There is a need to develop a forward osmosis system that contains a non-toxic and inexpensive draw solution.
This invention is based on an unexpected discovery of a forward osmosis system that contains a safe, inexpensive, and efficient draw solution, i.e., a solution of a coordination complex.
One aspect of this invention relates to a forward osmosis system including a forward osmosis membrane, a feed solution, and a draw solution.
The forward osmosis membrane has a first side and a second side.
The feed solution is in contact with the forward osmosis membrane only on the second side. It contains a liquid to be separated (e.g., water). Examples include, but are not limited to, brackish water, seawater, wastewater, impaired water, a mixture of oil and water, a mixture of alcohol and water, an aqueous solution containing a pharmaceutical agent, an aqueous solution containing protein, and juice.
The draw solution, which can have an osmotic pressure of 5 atm or greater (e.g., 20 atm or greater), is in contact with the forward osmosis membrane only on the first side. It contains a coordination complex, which can have a concentration of 2.5 to 75 wt % (e.g., 20 to 55 wt %). The coordination complex is formed of a metal ion and an organic ligand that is coordinated to the metal ion. Examples of the metal ion include Ag+, Ti4+, Cr3+, Cr5+, Mn2+, Mn4+, Mn7+, Fe2+, Fe3+, Co2+, Co3+, Ni2+, Cu+, Cu2+, Zn2+, and a combination thereof.

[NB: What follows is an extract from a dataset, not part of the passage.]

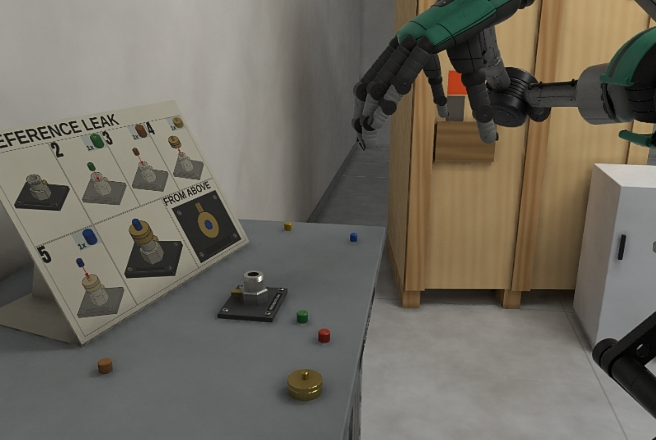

Examples of the organic ligand include organic compounds that each contain one or more carboxyl groups, such as citric acid, malic acid, tartaric acid, ethylenediaminetetraacetic acid, 1,3-diamino-2-hydroxypropane-N,N,N′,N′-tetraacetic acid, ethylene glycol-O,O′-bis (2-aminoethyl)-N,N,N′,N′,-tetraacetic acid, 1,2-bis(o-aminophenoxy)ethane-N,N,N′,N′-tetraacetic acid, 1,2-diaminocyclohexane-N,N,N′,N′-tetracetic acid monohydrate, N-(2-hydroxyethyl)ethylenediamine-N,N′,N′-triacetic acid, 1,4,7-triazacyclononane-N,N′,N″-triacetic acid, benzene-1,3,5-triacetic acid, and a combination thereof.
The forward osmosis system of this invention has a reverse draw solute flux of 0.15 g/m2·hr or lower (e.g., ≦0.1 g/m2·hr), a liquid permeation flux of 10 L/m2·hr or greater (e.g., ≧20 L/m2·hr), a ratio between the reverse draw solute flux and the liquid permeation flux being 0.01 g/L or lower (e.g., ≦0.005 g/L).

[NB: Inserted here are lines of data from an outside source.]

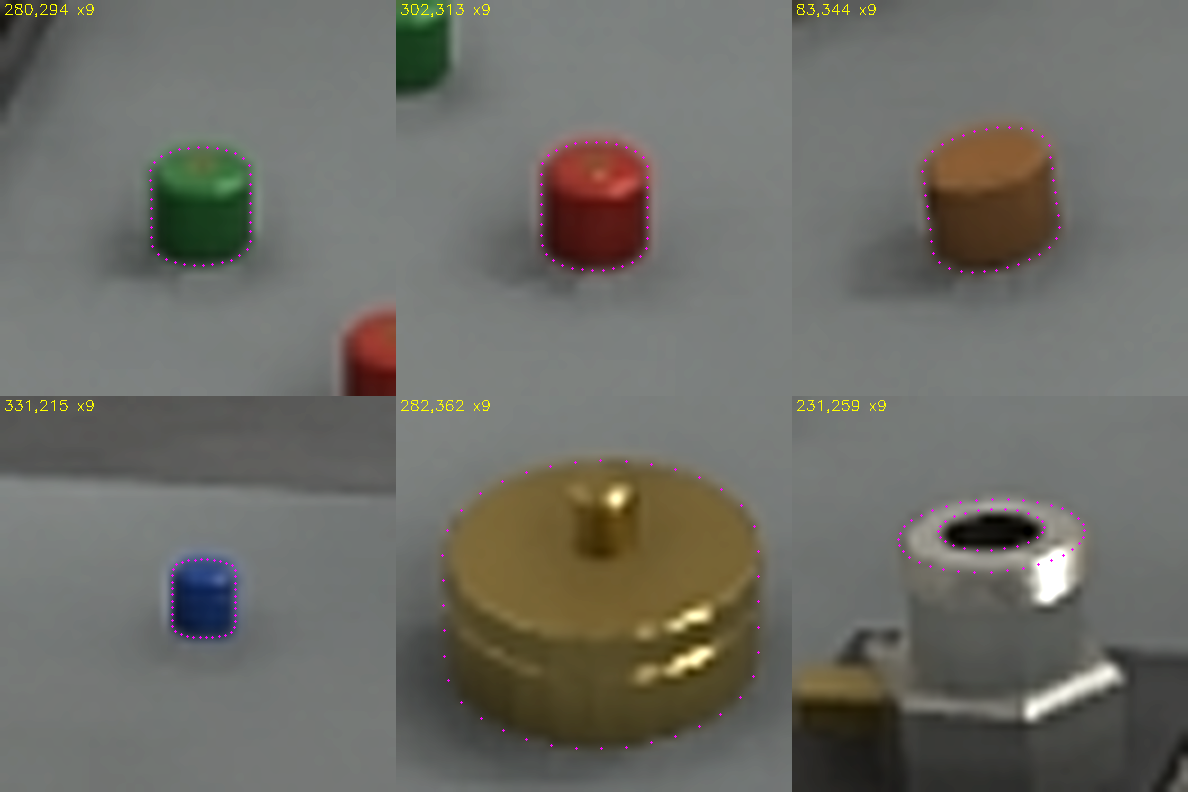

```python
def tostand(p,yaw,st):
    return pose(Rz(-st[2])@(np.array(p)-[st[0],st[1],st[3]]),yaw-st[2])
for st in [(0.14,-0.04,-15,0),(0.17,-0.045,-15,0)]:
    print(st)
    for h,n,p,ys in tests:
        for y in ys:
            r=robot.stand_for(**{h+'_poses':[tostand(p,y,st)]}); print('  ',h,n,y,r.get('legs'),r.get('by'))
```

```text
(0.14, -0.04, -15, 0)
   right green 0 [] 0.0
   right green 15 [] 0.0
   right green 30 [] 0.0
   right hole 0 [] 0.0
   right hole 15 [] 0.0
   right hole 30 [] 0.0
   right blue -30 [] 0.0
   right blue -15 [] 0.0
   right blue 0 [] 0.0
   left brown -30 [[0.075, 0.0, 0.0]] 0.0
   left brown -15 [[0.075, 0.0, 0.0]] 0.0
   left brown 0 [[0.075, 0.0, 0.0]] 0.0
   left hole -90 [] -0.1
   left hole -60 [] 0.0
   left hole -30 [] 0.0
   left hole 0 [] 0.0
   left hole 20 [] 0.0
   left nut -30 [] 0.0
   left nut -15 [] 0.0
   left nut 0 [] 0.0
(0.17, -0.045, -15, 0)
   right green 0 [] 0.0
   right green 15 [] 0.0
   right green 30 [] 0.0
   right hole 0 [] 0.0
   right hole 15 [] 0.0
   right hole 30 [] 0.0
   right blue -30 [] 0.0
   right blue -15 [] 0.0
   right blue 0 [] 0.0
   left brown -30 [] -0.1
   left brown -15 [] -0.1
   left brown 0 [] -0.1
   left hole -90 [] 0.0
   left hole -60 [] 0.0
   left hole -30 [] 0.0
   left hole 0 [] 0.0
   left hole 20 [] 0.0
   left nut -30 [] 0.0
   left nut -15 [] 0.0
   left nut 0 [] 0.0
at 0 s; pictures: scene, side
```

Another aspect of this invention relates to a method of separating a liquid (e.g., water), which includes the steps of: (i) providing the forward osmosis system described above, which contains a forward osmosis membrane having a first side and a second side, a draw solution, and a feed solution, (ii) placing the draw solution in contact with the forward osmosis membrane only on the first side, and (iii) placing the feed solution in contact with the forward osmosis membrane only on the second side, thereby obtaining a filtrate solution as the liquid in the feed solution passes through the forward osmosis membrane into the draw solution. Optionally, the liquid contained can be removed from the filtrate solution, which is formed of the liquid and the draw solution.
Also within the scope of this invention is the coordination complex described above for use in a draw solution of a forward osmosis system for separating a liquid (e.g., water).

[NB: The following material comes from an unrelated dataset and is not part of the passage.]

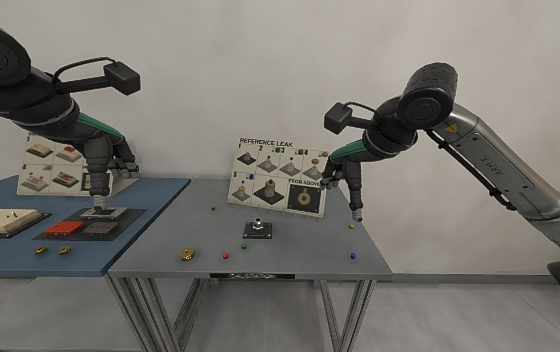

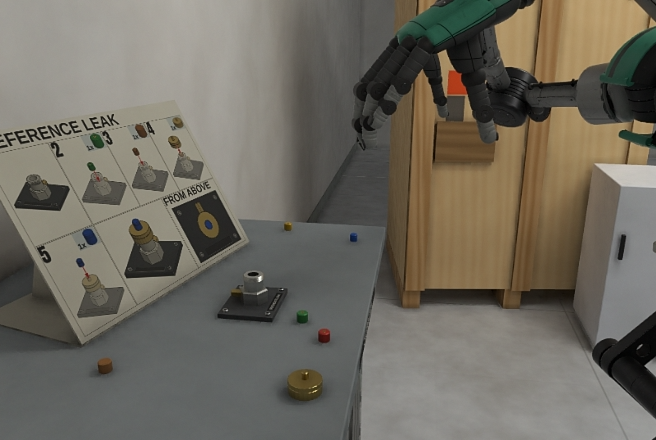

The details of the invention are set forth in the description below. Other features, objects, and advantages of the invention will be apparent from the description and from the claims.
This invention provides a forward osmosis system that has a high water flux and a low reverse solute rejection, useful for water reclamation and pharmaceutical agent/protein enrichment.
As pointed out above, the forward osmosis system of this invention includes a forward osmosis membrane, a feed solution containing a liquid to be separated (e.g., water, ethanol, and ethyl acetate), and a draw solution containing a coordination complex.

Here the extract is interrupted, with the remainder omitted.